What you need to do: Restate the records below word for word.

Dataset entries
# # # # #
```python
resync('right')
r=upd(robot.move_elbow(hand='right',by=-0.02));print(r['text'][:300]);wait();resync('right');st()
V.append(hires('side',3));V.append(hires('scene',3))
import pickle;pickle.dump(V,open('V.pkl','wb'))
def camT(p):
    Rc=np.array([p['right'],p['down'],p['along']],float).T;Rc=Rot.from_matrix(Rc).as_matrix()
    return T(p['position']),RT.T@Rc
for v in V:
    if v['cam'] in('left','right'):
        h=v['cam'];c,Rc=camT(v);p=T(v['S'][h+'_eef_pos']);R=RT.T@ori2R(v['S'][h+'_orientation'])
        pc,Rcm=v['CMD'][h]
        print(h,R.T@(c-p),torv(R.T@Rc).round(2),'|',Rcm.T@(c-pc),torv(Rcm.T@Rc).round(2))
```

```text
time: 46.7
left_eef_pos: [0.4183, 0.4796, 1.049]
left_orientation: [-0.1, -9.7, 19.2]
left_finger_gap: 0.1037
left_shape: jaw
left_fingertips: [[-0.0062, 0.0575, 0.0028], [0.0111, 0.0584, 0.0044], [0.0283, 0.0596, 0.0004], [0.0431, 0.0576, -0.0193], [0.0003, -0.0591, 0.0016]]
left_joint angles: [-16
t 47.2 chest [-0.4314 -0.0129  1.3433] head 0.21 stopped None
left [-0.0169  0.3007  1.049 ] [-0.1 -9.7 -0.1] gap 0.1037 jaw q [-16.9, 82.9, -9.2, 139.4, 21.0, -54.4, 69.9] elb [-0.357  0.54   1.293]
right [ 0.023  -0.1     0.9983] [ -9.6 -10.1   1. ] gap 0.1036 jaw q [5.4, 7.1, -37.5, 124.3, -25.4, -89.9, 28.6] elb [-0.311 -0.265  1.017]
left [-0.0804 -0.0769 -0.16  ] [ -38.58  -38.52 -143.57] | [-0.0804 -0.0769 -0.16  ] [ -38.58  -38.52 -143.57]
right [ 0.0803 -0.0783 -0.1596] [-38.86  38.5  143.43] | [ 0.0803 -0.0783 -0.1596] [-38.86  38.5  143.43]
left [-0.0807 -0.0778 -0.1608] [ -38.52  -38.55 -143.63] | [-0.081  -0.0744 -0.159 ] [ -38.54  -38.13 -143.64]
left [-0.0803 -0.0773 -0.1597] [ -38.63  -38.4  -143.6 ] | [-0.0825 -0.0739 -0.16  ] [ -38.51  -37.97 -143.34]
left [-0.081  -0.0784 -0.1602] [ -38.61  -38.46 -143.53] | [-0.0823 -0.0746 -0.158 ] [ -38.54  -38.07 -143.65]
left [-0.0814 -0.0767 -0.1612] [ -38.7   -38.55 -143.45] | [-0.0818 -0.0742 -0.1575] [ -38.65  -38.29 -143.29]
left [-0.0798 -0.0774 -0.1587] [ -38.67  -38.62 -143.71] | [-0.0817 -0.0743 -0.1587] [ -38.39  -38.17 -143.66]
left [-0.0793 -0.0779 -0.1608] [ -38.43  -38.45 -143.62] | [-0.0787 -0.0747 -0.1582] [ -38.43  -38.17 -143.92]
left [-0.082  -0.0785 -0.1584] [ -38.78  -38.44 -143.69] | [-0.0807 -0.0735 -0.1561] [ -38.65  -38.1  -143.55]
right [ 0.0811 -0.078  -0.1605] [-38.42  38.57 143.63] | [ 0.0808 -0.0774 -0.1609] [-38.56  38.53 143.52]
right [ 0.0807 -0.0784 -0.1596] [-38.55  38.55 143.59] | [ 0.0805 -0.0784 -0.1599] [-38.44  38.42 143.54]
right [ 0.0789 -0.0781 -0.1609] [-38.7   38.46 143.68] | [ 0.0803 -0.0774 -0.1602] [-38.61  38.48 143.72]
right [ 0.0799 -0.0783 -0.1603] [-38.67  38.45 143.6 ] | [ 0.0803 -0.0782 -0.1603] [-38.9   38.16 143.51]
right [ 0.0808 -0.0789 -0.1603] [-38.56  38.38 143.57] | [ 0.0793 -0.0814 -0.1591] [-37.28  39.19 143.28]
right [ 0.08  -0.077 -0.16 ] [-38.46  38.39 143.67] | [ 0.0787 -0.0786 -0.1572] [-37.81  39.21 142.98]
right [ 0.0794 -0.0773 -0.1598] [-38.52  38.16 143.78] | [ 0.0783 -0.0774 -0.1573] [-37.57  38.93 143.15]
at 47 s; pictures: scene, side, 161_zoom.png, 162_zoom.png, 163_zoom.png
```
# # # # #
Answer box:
```python
resync('right')
r=upd(robot.move_elbow(hand='right',by=-0.02));print(r['text'][:300]);wait();resync('right');st()
V.append(hires('side',3));V.append(hires('scene',3))
import pickle;pickle.dump(V,open('V.pkl','wb'))
def camT(p):
    Rc=np.array([p['right'],p['down'],p['along']],float).T;Rc=Rot.from_matrix(Rc).as_matrix()
    return T(p['position']),RT.T@Rc
for v in V:
    if v['cam'] in('left','right'):
        h=v['cam'];c,Rc=camT(v);p=T(v['S'][h+'_eef_pos']);R=RT.T@ori2R(v['S'][h+'_orientation'])
        pc,Rcm=v['CMD'][h]
        print(h,R.T@(c-p),torv(R.T@Rc).round(2),'|',Rcm.T@(c-pc),torv(Rcm.T@Rc).round(2))
```

```text
time: 46.7
left_eef_pos: [0.4183, 0.4796, 1.049]
left_orientation: [-0.1, -9.7, 19.2]
left_finger_gap: 0.1037
left_shape: jaw
left_fingertips: [[-0.0062, 0.0575, 0.0028], [0.0111, 0.0584, 0.0044], [0.0283, 0.0596, 0.0004], [0.0431, 0.0576, -0.0193], [0.0003, -0.0591, 0.0016]]
left_joint angles: [-16
t 47.2 chest [-0.4314 -0.0129  1.3433] head 0.21 stopped None
left [-0.0169  0.3007  1.049 ] [-0.1 -9.7 -0.1] gap 0.1037 jaw q [-16.9, 82.9, -9.2, 139.4, 21.0, -54.4, 69.9] elb [-0.357  0.54   1.293]
right [ 0.023  -0.1     0.9983] [ -9.6 -10.1   1. ] gap 0.1036 jaw q [5.4, 7.1, -37.5, 124.3, -25.4, -89.9, 28.6] elb [-0.311 -0.265  1.017]
left [-0.0804 -0.0769 -0.16  ] [ -38.58  -38.52 -143.57] | [-0.0804 -0.0769 -0.16  ] [ -38.58  -38.52 -143.57]
right [ 0.0803 -0.0783 -0.1596] [-38.86  38.5  143.43] | [ 0.0803 -0.0783 -0.1596] [-38.86  38.5  143.43]
left [-0.0807 -0.0778 -0.1608] [ -38.52  -38.55 -143.63] | [-0.081  -0.0744 -0.159 ] [ -38.54  -38.13 -143.64]
left [-0.0803 -0.0773 -0.1597] [ -38.63  -38.4  -143.6 ] | [-0.0825 -0.0739 -0.16  ] [ -38.51  -37.97 -143.34]
left [-0.081  -0.0784 -0.1602] [ -38.61  -38.46 -143.53] | [-0.0823 -0.0746 -0.158 ] [ -38.54  -38.07 -143.65]
left [-0.0814 -0.0767 -0.1612] [ -38.7   -38.55 -143.45] | [-0.0818 -0.0742 -0.1575] [ -38.65  -38.29 -143.29]
left [-0.0798 -0.0774 -0.1587] [ -38.67  -38.62 -143.71] | [-0.0817 -0.0743 -0.1587] [ -38.39  -38.17 -143.66]
left [-0.0793 -0.0779 -0.1608] [ -38.43  -38.45 -143.62] | [-0.0787 -0.0747 -0.1582] [ -38.43  -38.17 -143.92]
left [-0.082  -0.0785 -0.1584] [ -38.78  -38.44 -143.69] | [-0.0807 -0.0735 -0.1561] [ -38.65  -38.1  -143.55]
right [ 0.0811 -0.078  -0.1605] [-38.42  38.57 143.63] | [ 0.0808 -0.0774 -0.1609] [-38.56  38.53 143.52]
right [ 0.0807 -0.0784 -0.1596] [-38.55  38.55 143.59] | [ 0.0805 -0.0784 -0.1599] [-38.44  38.42 143.54]
right [ 0.0789 -0.0781 -0.1609] [-38.7   38.46 143.68] | [ 0.0803 -0.0774 -0.1602] [-38.61  38.48 143.72]
right [ 0.0799 -0.0783 -0.1603] [-38.67  38.45 143.6 ] | [ 0.0803 -0.0782 -0.1603] [-38.9   38.16 143.51]
right [ 0.0808 -0.0789 -0.1603] [-38.56  38.38 143.57] | [ 0.0793 -0.0814 -0.1591] [-37.28  39.19 143.28]
right [ 0.08  -0.077 -0.16 ] [-38.46  38.39 143.67] | [ 0.0787 -0.0786 -0.1572] [-37.81  39.21 142.98]
right [ 0.0794 -0.0773 -0.1598] [-38.52  38.16 143.78] | [ 0.0783 -0.0774 -0.1573] [-37.57  38.93 143.15]
at 47 s; pictures: scene, side, 161_zoom.png, 162_zoom.png, 163_zoom.png
```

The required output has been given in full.